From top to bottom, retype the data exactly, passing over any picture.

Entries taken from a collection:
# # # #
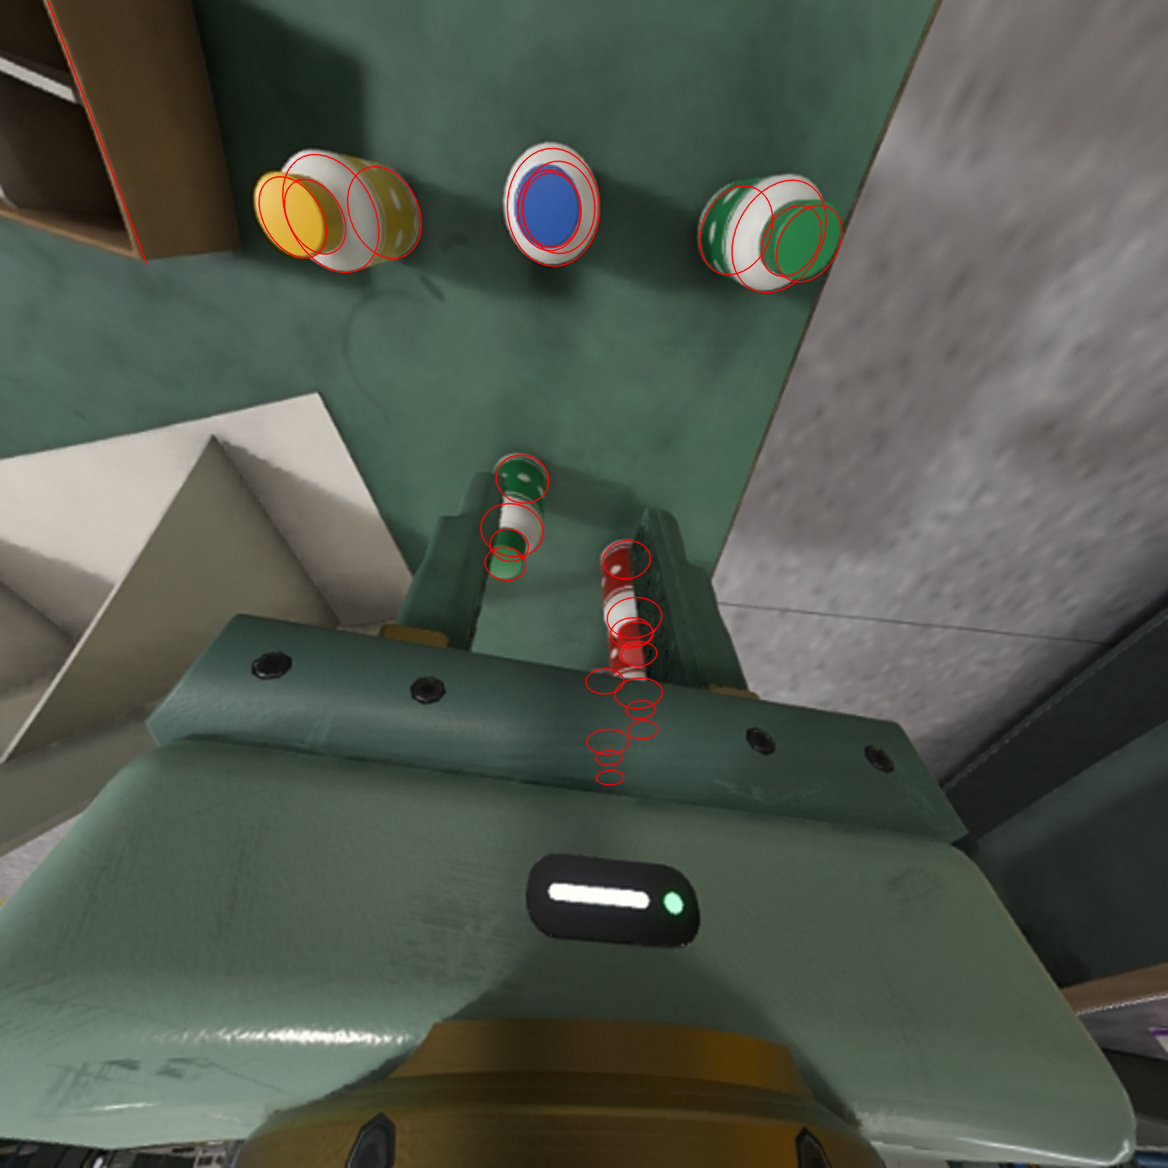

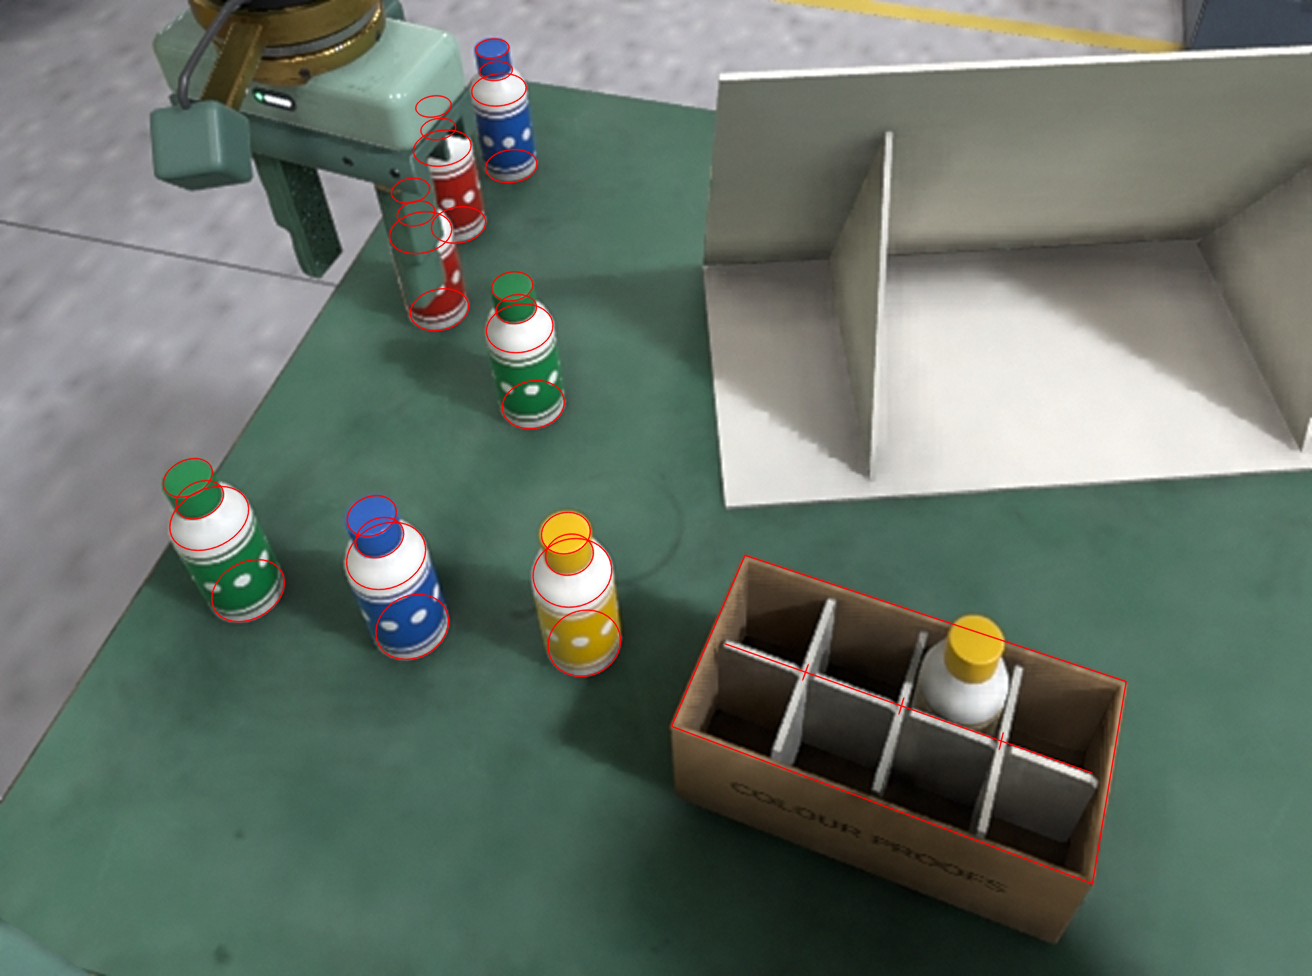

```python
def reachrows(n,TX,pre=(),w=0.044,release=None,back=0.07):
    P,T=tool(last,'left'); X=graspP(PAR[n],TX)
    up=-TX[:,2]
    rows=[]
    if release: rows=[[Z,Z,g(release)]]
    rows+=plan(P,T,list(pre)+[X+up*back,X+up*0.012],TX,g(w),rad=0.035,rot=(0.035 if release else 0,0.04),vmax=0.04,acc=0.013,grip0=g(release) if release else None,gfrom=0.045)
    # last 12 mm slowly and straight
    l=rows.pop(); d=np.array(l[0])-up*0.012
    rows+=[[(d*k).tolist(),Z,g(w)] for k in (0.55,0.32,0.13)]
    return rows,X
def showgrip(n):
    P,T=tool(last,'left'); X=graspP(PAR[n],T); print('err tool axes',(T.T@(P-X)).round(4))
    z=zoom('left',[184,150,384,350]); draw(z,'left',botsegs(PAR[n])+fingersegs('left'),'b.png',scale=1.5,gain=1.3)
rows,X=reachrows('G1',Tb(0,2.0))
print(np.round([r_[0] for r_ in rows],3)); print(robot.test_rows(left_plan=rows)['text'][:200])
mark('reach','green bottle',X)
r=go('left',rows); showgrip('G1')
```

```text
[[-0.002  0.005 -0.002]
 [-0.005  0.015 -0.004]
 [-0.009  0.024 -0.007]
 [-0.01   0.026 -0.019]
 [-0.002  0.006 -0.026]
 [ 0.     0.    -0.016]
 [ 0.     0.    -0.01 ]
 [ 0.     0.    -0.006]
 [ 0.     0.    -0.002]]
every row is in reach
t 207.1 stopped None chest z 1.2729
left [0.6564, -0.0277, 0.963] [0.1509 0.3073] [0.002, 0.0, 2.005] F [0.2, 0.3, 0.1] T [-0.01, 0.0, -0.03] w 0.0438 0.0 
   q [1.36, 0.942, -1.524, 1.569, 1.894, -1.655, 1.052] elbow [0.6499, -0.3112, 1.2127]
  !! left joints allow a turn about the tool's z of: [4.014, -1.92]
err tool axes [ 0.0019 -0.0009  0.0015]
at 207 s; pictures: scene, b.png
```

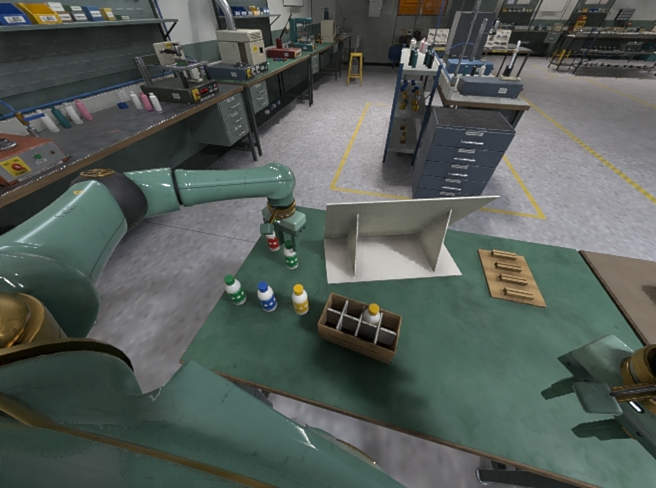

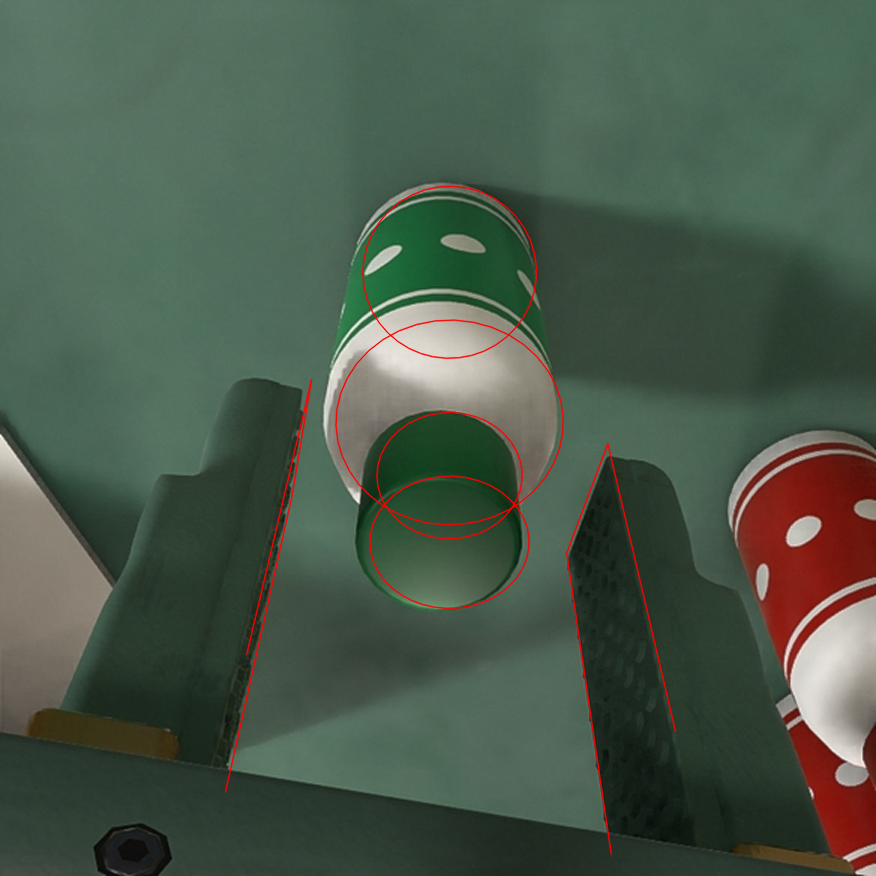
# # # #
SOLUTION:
```python
def reachrows(n,TX,pre=(),w=0.044,release=None,back=0.07):
    P,T=tool(last,'left'); X=graspP(PAR[n],TX)
    up=-TX[:,2]
    rows=[]
    if release: rows=[[Z,Z,g(release)]]
    rows+=plan(P,T,list(pre)+[X+up*back,X+up*0.012],TX,g(w),rad=0.035,rot=(0.035 if release else 0,0.04),vmax=0.04,acc=0.013,grip0=g(release) if release else None,gfrom=0.045)
    # last 12 mm slowly and straight
    l=rows.pop(); d=np.array(l[0])-up*0.012
    rows+=[[(d*k).tolist(),Z,g(w)] for k in (0.55,0.32,0.13)]
    return rows,X
def showgrip(n):
    P,T=tool(last,'left'); X=graspP(PAR[n],T); print('err tool axes',(T.T@(P-X)).round(4))
    z=zoom('left',[184,150,384,350]); draw(z,'left',botsegs(PAR[n])+fingersegs('left'),'b.png',scale=1.5,gain=1.3)
rows,X=reachrows('G1',Tb(0,2.0))
print(np.round([r_[0] for r_ in rows],3)); print(robot.test_rows(left_plan=rows)['text'][:200])
mark('reach','green bottle',X)
r=go('left',rows); showgrip('G1')
```

```text
[[-0.002  0.005 -0.002]
 [-0.005  0.015 -0.004]
 [-0.009  0.024 -0.007]
 [-0.01   0.026 -0.019]
 [-0.002  0.006 -0.026]
 [ 0.     0.    -0.016]
 [ 0.     0.    -0.01 ]
 [ 0.     0.    -0.006]
 [ 0.     0.    -0.002]]
every row is in reach
t 207.1 stopped None chest z 1.2729
left [0.6564, -0.0277, 0.963] [0.1509 0.3073] [0.002, 0.0, 2.005] F [0.2, 0.3, 0.1] T [-0.01, 0.0, -0.03] w 0.0438 0.0 
   q [1.36, 0.942, -1.524, 1.569, 1.894, -1.655, 1.052] elbow [0.6499, -0.3112, 1.2127]
  !! left joints allow a turn about the tool's z of: [4.014, -1.92]
err tool axes [ 0.0019 -0.0009  0.0015]
at 207 s; pictures: scene, b.png
```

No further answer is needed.